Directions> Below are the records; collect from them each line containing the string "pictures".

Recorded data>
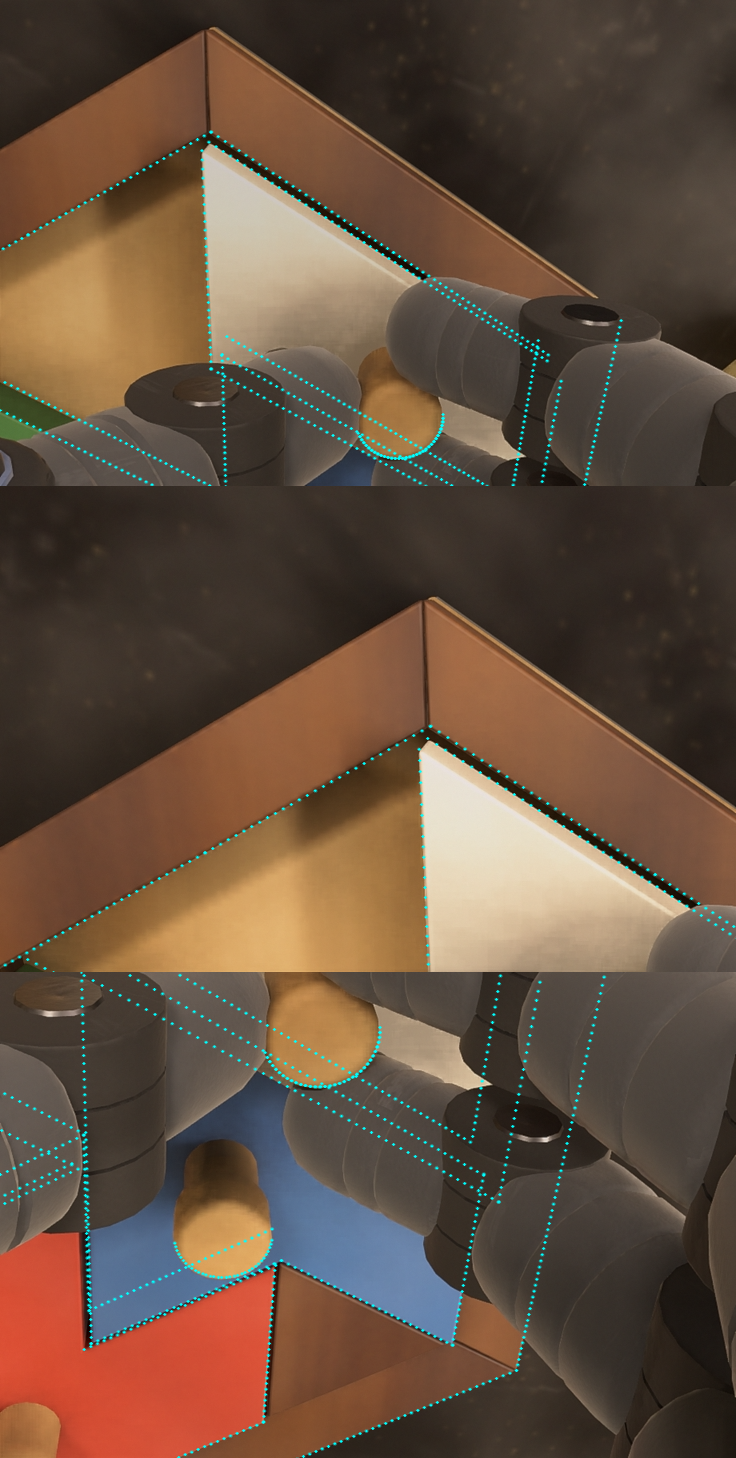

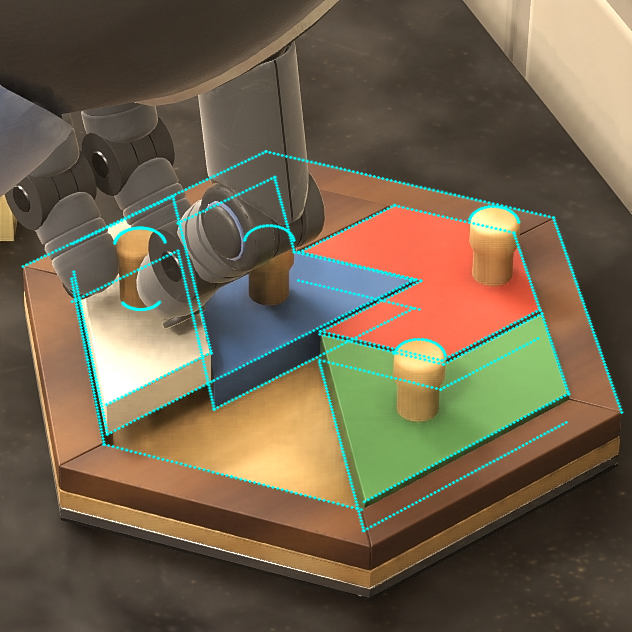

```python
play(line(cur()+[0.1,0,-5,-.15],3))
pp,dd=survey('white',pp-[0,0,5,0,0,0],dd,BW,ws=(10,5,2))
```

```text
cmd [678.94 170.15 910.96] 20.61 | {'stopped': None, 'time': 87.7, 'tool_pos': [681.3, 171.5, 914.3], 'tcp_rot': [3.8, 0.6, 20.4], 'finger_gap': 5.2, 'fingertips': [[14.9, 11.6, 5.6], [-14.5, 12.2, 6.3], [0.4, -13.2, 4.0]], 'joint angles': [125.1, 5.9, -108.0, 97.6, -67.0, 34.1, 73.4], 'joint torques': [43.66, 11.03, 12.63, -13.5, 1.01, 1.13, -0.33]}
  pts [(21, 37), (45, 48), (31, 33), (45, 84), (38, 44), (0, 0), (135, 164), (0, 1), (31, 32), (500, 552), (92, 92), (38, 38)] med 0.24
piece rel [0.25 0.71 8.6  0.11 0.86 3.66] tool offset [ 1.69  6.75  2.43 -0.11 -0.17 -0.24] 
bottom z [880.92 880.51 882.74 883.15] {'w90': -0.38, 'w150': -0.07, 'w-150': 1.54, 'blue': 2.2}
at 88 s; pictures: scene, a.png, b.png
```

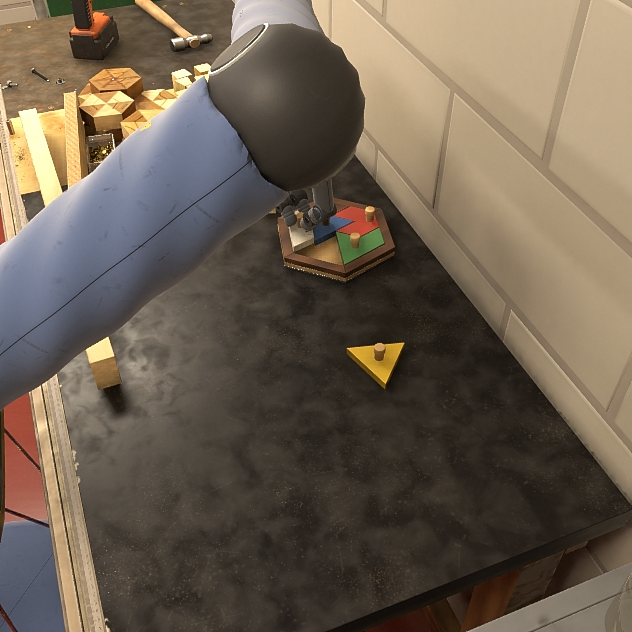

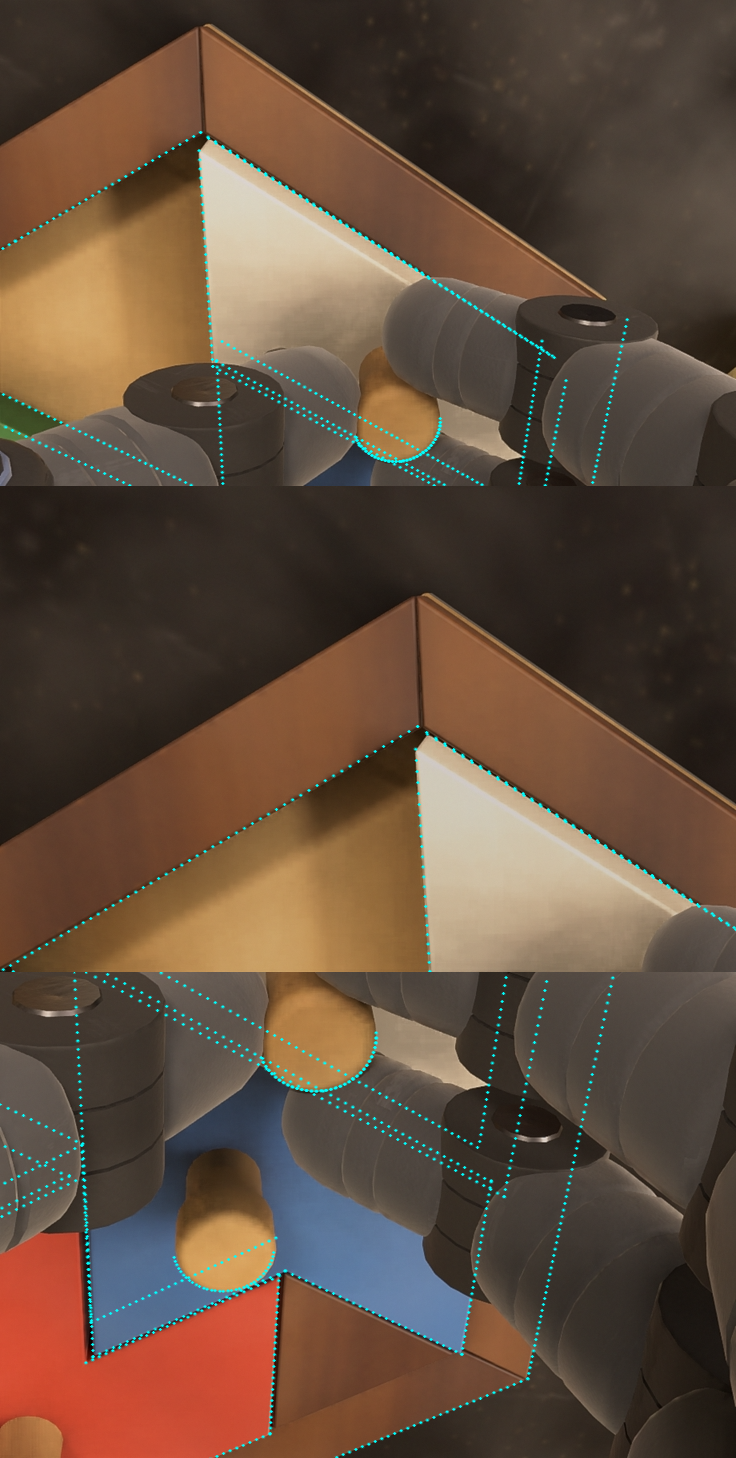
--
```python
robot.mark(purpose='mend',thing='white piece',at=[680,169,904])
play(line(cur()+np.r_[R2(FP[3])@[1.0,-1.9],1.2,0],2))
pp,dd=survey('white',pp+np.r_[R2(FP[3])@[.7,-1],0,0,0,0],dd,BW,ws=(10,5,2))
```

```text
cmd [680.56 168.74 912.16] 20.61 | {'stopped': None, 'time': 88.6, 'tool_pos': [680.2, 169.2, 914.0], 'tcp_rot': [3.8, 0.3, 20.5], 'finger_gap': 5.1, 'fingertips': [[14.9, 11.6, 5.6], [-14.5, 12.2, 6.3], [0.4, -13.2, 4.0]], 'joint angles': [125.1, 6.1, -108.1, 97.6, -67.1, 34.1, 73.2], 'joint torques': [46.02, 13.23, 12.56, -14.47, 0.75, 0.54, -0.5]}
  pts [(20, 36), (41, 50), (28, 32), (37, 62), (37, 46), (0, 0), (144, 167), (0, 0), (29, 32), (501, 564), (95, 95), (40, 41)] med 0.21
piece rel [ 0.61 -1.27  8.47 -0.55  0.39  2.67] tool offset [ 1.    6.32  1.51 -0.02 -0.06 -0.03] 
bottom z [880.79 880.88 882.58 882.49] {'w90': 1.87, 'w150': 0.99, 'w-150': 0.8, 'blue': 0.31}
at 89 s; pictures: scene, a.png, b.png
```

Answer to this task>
at 88 s; pictures: scene, a.png, b.png
at 89 s; pictures: scene, a.png, b.png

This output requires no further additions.